New Security Certificate system does little to protect accused

Posted by admin on Oct 31st, 2007

The recent addition of special advocates to the security certificate process does little to protect the accused by Janet Cleveland, Sharryn J. Aiken and François Crépeau. Ottawa Citizen Special. Wednesday, October 31, 2007

Underlying much of the debate on security certificates, including the proposed new law, is the unspoken assumption that non-citizens are more dangerous than citizens, and this justifies subjecting them to procedures that we would immediately condemn as unjust if done to citizens. Yet non-citizens are our neighbours and co-workers, who live, work and raise their families in Canada while in the process of obtaining citizenship. Under the Canadian Charter of Rights and Freedoms, non-citizens are guaranteed most of the same rights as citizens, notably the right to equality and the right to fair and just treatment if their life, liberty or personal security are at stake. The new security certificate law is virtually identical to the old one, declared invalid by the Supreme Court.


Non-citizens suspected of being a risk to national security may be detained indefinitely on the basis of secret evidence or deported even if they risk torture. These decisions are based on “evidence” constituted largely of unverifiable reports from foreign intelligence agencies based on often unreliable informers, and also declarations made under torture — the same kind of “evidence” that sent Maher Arar to torture in Syria. The judge must uphold the certificate unless convinced that it is not reasonable (a very low standard of proof for the government).

The novel feature in the new law is a “special advocate” modelled on the United Kingdom’s system. Once the special advocate has seen the secret evidence, he or she may not communicate with anyone about the proceedings except with the judge’s authorization. For example, if an informer has allegedly seen the person named in the security certificate in a training camp in Afghanistan on a certain date, the special advocate will not be permitted to ask the person where he was on that date, whether other people can confirm his whereabouts, and so on. Yet this kind of fact-checking is crucial to test the accuracy of such allegations.

The government would have us believe that the Supreme Court gave its advance stamp of approval to U.K.-style special advocates. This is simply not true. In fact, the court noted that the U.K. regime has been criticized for not providing sufficient guarantees of due process, and pointed to alternative Canadian models in the national security arena, including the procedures used before the Security Intelligence Review Committee (SIRC) that oversees CSIS activities, the Maher Arar inquiry and the Air India trial.
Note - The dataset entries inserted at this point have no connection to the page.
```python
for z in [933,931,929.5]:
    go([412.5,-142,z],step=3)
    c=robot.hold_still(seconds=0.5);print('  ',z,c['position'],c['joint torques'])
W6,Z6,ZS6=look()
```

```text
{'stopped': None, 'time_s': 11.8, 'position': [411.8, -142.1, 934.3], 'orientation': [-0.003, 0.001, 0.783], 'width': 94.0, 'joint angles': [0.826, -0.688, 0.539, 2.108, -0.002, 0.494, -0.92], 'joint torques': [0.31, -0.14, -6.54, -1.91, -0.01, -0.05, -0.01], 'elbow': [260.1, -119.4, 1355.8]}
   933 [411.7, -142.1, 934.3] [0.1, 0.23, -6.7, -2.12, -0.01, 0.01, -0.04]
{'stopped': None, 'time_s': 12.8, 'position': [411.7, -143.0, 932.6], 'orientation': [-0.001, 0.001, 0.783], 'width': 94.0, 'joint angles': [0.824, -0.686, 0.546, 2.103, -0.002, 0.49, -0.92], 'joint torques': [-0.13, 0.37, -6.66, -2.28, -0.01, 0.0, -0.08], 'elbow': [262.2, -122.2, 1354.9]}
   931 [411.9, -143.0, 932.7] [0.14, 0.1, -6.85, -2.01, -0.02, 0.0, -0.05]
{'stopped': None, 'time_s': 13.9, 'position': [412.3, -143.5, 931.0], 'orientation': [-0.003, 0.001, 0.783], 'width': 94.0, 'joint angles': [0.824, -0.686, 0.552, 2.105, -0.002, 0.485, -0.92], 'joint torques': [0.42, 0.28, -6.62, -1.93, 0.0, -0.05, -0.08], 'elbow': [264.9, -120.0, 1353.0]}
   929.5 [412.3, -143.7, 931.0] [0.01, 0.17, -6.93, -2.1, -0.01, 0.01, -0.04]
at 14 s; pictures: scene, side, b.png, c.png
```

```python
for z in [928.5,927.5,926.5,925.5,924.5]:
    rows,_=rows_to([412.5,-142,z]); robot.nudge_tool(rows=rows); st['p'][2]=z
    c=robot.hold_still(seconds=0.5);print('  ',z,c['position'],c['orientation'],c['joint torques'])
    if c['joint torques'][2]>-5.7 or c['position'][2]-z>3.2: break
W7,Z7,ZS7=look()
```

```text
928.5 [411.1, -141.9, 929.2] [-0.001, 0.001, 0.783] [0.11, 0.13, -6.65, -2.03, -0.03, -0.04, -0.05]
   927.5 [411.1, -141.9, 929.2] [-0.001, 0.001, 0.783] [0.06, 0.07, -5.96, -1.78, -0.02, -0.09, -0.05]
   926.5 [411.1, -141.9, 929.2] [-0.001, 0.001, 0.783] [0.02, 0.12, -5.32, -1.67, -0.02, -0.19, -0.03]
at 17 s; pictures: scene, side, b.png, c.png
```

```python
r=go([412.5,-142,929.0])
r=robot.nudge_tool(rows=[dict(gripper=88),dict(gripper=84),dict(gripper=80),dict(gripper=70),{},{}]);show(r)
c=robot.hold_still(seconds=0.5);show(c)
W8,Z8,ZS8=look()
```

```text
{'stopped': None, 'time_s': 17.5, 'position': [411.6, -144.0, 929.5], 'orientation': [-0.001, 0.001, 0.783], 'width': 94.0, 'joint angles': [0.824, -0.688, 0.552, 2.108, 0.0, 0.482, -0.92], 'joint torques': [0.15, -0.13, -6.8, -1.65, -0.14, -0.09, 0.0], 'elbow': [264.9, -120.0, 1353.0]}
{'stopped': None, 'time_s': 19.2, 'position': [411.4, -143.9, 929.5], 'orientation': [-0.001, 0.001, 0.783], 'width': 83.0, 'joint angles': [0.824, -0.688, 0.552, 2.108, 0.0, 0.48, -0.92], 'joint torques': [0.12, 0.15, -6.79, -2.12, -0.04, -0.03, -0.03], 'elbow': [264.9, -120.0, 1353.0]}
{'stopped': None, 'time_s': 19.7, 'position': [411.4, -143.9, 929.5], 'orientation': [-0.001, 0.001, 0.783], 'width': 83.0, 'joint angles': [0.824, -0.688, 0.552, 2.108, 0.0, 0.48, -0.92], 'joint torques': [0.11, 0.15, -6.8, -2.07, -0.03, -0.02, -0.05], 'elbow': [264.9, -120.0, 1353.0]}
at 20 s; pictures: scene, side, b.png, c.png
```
In the first two cases, special counsel may communicate with the person involved after having seen the secret evidence, while in the third case, a defendant’s counsel was allowed access to such evidence. In all these cases, counsel must avoid disclosing the secret evidence to the person concerned, but can ask the person questions aimed at testing its accuracy.

In July 2007, the Joint Committee on Human Rights of the U.K. House of Commons and House of Lords concluded that the British special advocate process was “very far removed from what we would consider to be anything like a fair procedure.” To make the system minimally fair, it recommended that special advocates be allowed to communicate with the person concerned after having seen the secret evidence; that the government be obliged to inform the person of the gist of its case against him; and that the government be held to a higher standard of proof, preferably a balance of probabilities standard.

The new security certificate regime proposed by the Canadian government falls far below these recommendations. Yet even if all these safeguards were added to the security certificate regime, it would remain unjust. Contrary to the claims of its proponents, the law is not an instrument of border control that serves to turn away potentially dangerous foreigners on the basis of acts committed overseas. Security certificates are used against people who have been living in Canada, often for years, as refugees or permanent residents. If such resident non-citizens have committed a crime, they should be charged and tried, in the same way as citizens, under the criminal justice system.

This is not only a matter of fairness to non-citizens residing in Canada, important though that is. It’s a matter of effectively protecting the Canadian public by accurately identifying real threats to our security on the basis of reliable evidence that stands up to scrutiny.

As former U.K. special advocate Ian MacDonald has explained, cross-examining intelligence officers is often of little use to test accuracy because the officers have no first-hand knowledge of the facts, largely gleaned from reports from foreign intelligence services, which in turn are based on unchecked statements made by informers, including statements made under torture. Mr. MacDonald contrasted this with good police investigation, based on gathering first-hand evidence that must be sufficiently reliable and pertinent to convince an independent judge that the person committed a crime.

Security certificates — with or without special advocates — are based on blind faith in the reliability of “intelligence” provided by CSIS. How many more Air India and Arar cases will it take before we realize that this is a really, really bad idea?

Determining individual guilt is the job of the criminal justice system, for citizens and non-citizens alike.

Janet Cleveland is a researcher for the Canada Research Chair on International Migration Law at the Université de Montréal, Sharryn J. Aiken is a law professor at Queen’s University, and François Crépeau is a professor of law and Canada Research Chair on International Migration Law at the Université de Montréal.